Opini: Membaca Turki, Teringat Nazi

Pada tanggal 27 februari 1933, bangunan parlemen Jerman atau Reichtag dibakar, Pemerintahan kemudian menuding bahwa hal tersebut merupakan upaya Komunis untuk mengambil alih negara. Hitler yang saat itu menjabat sebagai kanselir, mendesak presiden Paul von Hinderburg untuk mengumumkan dekrti darutart yang menyebabkan membatasi hak-hak individul dalam upaya menggulingkan partai komunis Jerman. Hasilnya Partai Nazi menjadi partai paling berkuasa di Jerman saat itu karena berhasil menggulingkan salah satu partai paling besar yaitu partai komunis. Meskipun sumber-sumber sejarah masih belum jelas tetapi bisa terlihat bahwa nazi-lah yang paling diuntungkan dari kejadian tersebut.

Jalannya Kudeta

Sejarah seperti berulang kembali, pada Jumat, 15 Juli 2016 pukul 15.30 waktu setempat. Saat itu terdapat laporan streaming di media sosial terkait operasi besar di Ankara dan Istanbul. Di Ankara, tank meluncur melalui jalanan kota. Pesawat terbang di atas kepala dan kendaraan militer dikelilingi tentara. Selain itu dua jembatan utama Istanbul, Bosphorus dan Fatih Sultan Mehmet, diblokir tentara.
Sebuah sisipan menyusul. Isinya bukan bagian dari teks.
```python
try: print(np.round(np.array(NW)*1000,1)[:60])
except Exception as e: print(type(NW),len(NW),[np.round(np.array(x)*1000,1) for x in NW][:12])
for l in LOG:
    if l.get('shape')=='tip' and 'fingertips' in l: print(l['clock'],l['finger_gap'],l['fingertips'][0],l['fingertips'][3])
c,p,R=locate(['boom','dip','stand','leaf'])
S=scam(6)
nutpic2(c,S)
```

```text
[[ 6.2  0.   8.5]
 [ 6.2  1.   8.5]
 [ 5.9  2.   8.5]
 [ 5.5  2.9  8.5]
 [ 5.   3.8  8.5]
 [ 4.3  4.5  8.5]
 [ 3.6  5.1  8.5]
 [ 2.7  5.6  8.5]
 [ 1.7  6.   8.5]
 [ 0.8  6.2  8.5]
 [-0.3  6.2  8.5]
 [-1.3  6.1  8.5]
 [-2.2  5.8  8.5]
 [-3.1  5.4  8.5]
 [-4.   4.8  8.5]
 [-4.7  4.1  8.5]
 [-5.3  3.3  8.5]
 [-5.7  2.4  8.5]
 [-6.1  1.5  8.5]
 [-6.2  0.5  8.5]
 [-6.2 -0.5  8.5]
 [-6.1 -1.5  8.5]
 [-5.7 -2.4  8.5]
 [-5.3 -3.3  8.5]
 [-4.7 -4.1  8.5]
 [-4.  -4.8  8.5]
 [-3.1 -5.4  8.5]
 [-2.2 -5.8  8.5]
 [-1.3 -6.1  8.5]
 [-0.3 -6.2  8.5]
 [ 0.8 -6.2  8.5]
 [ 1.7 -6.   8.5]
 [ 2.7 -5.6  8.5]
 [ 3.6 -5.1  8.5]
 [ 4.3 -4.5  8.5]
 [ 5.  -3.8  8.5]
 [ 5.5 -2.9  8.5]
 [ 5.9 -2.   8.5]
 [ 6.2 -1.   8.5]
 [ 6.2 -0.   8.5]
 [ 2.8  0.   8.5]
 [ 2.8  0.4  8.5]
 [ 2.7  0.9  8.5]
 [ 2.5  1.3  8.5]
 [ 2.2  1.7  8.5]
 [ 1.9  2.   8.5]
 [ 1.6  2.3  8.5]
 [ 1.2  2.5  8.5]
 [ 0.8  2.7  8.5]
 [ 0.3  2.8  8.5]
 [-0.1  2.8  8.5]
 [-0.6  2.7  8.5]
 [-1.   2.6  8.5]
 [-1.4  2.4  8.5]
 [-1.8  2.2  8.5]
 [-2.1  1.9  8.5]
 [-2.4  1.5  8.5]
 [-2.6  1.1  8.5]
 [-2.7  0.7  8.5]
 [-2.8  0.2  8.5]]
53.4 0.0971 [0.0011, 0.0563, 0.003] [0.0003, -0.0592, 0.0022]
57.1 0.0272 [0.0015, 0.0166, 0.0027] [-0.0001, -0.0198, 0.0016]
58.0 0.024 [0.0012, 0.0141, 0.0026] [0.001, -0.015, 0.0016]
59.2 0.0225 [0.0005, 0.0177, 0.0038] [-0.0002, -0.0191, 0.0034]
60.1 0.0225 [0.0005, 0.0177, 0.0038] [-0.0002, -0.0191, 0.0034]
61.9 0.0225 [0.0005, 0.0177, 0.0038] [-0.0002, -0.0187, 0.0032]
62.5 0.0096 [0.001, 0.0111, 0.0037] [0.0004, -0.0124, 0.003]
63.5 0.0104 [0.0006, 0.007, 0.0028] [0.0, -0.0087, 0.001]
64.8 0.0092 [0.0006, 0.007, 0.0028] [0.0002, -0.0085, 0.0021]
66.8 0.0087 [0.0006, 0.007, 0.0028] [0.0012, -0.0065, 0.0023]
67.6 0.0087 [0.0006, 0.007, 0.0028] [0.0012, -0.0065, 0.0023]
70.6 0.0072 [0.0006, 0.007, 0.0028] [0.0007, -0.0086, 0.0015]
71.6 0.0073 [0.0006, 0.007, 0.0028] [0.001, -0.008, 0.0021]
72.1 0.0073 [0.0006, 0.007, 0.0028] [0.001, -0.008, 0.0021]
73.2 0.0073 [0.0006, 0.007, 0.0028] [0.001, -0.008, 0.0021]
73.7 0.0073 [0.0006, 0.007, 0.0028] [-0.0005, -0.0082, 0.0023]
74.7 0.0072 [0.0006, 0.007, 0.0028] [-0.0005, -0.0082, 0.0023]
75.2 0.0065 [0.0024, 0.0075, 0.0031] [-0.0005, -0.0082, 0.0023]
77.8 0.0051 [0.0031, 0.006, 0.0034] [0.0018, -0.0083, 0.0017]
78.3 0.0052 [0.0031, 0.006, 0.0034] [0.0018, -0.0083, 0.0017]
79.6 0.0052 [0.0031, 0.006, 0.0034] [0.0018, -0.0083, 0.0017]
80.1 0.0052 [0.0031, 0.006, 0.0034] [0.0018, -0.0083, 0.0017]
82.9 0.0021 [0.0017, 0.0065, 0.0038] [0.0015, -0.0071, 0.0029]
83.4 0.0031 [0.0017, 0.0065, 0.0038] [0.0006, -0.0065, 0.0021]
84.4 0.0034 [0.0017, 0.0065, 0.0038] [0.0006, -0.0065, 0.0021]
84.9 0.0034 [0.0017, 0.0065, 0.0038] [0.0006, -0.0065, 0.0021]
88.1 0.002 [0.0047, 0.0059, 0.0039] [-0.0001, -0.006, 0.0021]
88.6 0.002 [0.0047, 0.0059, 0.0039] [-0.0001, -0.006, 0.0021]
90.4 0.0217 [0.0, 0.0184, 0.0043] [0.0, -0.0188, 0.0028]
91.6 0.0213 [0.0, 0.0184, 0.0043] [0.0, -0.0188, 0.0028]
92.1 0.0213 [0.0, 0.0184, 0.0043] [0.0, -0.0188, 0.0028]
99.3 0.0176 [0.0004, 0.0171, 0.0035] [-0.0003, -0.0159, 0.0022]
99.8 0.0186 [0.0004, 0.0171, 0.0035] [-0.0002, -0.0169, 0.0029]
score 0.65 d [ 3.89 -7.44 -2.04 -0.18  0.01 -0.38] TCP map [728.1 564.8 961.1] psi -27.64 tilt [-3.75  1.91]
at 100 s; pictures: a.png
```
Tank bahkan meluncur ke Bandara Internasional Istanbul.

Perdana Menteri Turki Binali Yildirim mengungkapkan sejak Jumat sore waktu setempat, kendaraan dan pasukan militer menyerbu Ibu Kota Turki, Ankara dan Istanbul. Ia lalu pergi ke stasiun televisi untuk mengumumkan kabar tersebut. “Ini adalah upaya kudeta oleh beberapa anggota militer terhadap pemerintah saat ini Presiden Recep Tayyip Erdogan,” kata dia seperti dilansir Vox, Jumat, 15 Juli 2016.

2016-07-22-5B

Pukul 16.00 waktu setempat, Yildirim mengumumkan di stasiun televisi bahwa kejadian itu adalah upaya kudeta oleh kelompok militer dan pemberontak. Ia lalu bersumpah tidak akan membiarkan kudeta berhasil. Setengah jam kemudian, sebuah pernyataan yang bersumber dari Angkatan Bersenjata Turki mengklaim bahwa militer telah menguasai pemerintahan.

Dalam pernyataan itu, militer telah mengambil alih pemerintahan dari negara untuk mengembalikan tatanan konstitusional, hak asasi manusia, dan kebebasan. Pernyataan itu mengarah pada perlindungan demokrasi Turki. Saat itu, Presiden Erdogan sedang berlibur di lokasi yang jauh dari Ankara dan Istanbul.

Tapi klaim sepihak oleh faksi militer yang telah “berhasil” mengambil alih pemerintahan, hanya berlangsung dalam sekejap. Karena beberapa jam setelah itu, pemerintahan Erdogan dapat mengendalikan situasi dan mengamankan rezimnya.

Pada pukul 17.30 waktu setempat, Erdogan berpidato kepada rakyatnya melalui Skype. Ia menyalahkan kudeta pada anggota minoritas militer dan struktur paralelnya. Menurut kolumnis New York Times Mustafa Akyol, ungkapan terakhir Erdogan menyatakan bahwa pengkudeta merupakan gerakan Gulenist. Yaitu sebuah gerakan keagamaan dan politik yang berpengaruh yang ingin disejajarkan dengan Erdogan di bawah pimpinan ulama Islam, Fedhullah Gulen.

Erdogan lalu mendorong masyarakat turun ke jalan sebagai upaya protes. Mereka diarahkan menduduki bandara dan pusat keramaian publik. Di Ankara, demonstran mengikuti cara Erdogan yaitu turun ke jalan mendukung pemerintahan.

Pemimpin partai oposisi utama Turki mengutuk kudeta itu. Ia tidak mendukung para pemimpin kudeta dalam pembentukan politik. Ledakan pun terjadi di kompleks parlemen Turki di Ankara. Sementara di Istanbul, terjadi baku tembak.